Step-by-step explanation:
The informed consent in research must include various elements to ensure that participants are fully aware of what their participation involves. The correct answer to what must be included in the informed consent is Participants must be informed of risks associated with participation. This is fundamental, as participants have the right to know all the potential risks and benefits associated with the study before agreeing to take part. Additionally, they must be informed that their participation is voluntary and that they may withdraw at any time without penalty.

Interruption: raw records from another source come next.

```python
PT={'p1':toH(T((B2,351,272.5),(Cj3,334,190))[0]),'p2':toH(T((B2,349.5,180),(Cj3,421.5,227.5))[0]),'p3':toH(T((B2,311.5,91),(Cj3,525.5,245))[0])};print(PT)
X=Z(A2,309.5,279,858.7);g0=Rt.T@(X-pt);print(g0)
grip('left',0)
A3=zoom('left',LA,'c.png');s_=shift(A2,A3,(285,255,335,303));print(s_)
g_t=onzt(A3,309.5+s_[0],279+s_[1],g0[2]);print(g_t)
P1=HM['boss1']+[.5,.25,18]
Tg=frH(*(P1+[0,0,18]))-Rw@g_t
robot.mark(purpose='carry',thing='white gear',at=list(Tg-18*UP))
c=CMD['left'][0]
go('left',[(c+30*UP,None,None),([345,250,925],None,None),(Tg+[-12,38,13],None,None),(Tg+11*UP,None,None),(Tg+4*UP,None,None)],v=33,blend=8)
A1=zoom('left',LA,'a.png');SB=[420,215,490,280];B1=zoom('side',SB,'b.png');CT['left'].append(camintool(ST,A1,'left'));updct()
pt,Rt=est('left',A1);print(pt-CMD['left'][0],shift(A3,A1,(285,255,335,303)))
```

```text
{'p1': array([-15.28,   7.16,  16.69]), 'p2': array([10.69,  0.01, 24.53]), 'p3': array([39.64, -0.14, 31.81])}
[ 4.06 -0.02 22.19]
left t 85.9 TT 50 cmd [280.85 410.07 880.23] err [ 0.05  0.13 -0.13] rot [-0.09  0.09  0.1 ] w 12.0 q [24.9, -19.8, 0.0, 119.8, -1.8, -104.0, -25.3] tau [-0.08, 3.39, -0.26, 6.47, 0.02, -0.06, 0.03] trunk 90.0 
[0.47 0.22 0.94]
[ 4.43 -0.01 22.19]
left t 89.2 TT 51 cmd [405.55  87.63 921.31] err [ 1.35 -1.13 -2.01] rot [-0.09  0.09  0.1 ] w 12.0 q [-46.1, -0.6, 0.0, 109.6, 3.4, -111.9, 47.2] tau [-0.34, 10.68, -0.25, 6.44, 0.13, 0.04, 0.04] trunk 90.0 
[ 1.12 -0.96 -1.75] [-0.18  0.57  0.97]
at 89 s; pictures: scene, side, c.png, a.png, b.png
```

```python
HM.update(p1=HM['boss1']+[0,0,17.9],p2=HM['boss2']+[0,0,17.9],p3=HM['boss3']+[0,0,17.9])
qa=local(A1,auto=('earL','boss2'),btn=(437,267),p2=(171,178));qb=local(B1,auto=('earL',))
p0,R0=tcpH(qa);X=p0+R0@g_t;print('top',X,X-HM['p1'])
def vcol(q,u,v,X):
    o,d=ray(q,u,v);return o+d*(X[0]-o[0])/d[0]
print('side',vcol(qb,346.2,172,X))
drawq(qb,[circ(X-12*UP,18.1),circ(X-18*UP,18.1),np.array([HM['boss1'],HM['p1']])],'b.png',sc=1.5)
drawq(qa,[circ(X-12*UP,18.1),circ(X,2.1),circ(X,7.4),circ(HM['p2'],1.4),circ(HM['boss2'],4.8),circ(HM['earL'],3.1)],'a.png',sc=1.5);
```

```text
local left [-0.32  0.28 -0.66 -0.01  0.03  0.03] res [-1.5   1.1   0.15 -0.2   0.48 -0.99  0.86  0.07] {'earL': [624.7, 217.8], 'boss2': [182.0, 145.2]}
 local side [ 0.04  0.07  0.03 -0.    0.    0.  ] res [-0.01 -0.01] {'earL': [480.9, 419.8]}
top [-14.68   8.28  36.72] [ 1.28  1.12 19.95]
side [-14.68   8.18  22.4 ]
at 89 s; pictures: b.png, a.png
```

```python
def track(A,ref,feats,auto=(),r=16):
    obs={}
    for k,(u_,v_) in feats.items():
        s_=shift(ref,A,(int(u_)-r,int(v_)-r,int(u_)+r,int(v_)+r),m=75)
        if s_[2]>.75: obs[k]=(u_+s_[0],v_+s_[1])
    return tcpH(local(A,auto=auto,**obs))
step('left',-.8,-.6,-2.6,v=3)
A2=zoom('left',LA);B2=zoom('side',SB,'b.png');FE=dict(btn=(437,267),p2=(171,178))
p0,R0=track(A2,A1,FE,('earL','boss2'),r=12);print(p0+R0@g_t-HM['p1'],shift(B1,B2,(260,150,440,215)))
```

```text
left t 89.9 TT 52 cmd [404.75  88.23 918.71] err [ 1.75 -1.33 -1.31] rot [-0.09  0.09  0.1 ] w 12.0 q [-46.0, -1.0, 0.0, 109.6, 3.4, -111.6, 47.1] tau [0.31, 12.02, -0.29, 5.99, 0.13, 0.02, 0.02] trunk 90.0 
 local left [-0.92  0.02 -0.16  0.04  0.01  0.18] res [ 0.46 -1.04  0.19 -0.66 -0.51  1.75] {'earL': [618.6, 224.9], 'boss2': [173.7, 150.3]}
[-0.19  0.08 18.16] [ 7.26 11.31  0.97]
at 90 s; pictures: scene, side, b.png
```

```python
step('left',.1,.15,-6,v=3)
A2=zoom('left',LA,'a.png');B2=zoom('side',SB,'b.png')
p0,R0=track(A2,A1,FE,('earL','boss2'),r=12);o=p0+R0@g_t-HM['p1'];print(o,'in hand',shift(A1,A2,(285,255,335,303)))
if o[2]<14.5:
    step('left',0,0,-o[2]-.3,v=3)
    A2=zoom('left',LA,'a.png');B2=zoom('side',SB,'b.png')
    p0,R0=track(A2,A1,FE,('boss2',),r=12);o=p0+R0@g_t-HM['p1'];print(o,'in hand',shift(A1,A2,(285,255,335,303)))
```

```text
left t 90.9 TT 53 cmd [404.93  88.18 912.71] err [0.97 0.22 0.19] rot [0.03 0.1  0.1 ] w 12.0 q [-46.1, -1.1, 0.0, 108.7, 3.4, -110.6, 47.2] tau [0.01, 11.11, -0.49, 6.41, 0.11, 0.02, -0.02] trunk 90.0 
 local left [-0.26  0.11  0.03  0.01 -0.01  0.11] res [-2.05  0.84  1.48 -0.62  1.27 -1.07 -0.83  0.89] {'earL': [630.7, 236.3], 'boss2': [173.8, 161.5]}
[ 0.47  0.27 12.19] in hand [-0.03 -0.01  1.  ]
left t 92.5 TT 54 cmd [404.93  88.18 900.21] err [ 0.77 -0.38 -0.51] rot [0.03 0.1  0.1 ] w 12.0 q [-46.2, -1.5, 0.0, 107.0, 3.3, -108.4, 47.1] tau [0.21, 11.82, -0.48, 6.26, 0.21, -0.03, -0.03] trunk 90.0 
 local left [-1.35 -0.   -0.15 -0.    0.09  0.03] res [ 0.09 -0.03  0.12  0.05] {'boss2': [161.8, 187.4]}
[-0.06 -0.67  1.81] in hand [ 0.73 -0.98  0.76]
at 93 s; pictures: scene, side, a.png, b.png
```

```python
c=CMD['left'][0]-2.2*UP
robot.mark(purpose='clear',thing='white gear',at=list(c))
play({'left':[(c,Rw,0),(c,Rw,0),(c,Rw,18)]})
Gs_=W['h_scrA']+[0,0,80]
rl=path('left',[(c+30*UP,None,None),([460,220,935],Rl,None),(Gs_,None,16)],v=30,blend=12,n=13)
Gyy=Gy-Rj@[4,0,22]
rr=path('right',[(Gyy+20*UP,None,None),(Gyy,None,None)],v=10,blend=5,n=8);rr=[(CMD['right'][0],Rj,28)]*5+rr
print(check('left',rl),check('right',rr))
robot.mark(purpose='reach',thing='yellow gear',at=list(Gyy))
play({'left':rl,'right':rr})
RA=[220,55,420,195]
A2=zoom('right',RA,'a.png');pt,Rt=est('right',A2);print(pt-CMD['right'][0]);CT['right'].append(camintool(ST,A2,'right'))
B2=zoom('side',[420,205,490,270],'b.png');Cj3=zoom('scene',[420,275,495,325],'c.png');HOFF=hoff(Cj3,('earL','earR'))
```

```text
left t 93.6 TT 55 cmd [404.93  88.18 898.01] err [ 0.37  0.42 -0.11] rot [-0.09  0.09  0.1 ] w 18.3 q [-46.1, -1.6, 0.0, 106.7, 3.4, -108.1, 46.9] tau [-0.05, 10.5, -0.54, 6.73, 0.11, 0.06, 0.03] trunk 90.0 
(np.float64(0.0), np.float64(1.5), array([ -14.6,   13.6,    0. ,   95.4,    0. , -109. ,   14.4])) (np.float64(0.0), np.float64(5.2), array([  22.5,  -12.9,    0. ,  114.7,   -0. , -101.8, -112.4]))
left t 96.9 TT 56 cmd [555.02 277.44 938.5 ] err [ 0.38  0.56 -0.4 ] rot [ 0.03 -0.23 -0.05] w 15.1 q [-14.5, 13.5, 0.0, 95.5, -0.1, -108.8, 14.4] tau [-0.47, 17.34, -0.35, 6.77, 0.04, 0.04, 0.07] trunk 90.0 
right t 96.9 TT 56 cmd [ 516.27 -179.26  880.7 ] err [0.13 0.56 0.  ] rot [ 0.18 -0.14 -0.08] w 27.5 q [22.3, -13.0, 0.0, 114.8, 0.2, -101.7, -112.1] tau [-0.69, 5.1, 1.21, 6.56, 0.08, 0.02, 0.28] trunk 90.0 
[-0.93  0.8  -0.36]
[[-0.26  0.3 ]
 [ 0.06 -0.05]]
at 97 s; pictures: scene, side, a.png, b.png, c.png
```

It is also essential to maintain the privacy and confidentiality of participants' data. While participants might not need to know the specific funding source for the research, it is crucial that they are aware of how data collected from them will be used in the future. This may include whether the data will be archived for future use, destroyed at the end of the project, or potentially used in publications or research databases. Moreover, participants' consent is required to be in writing, and researchers must keep documentation of this consent.
The idea of informed consent is not just an ethical requirement but also a legal one, overseen by the Department of Health and Human Services and regulated by Institutional Review Boards (IRB). Whether it's sociocultural, medical, or clinical studies, transparency with participants about the intent and implications of research is paramount.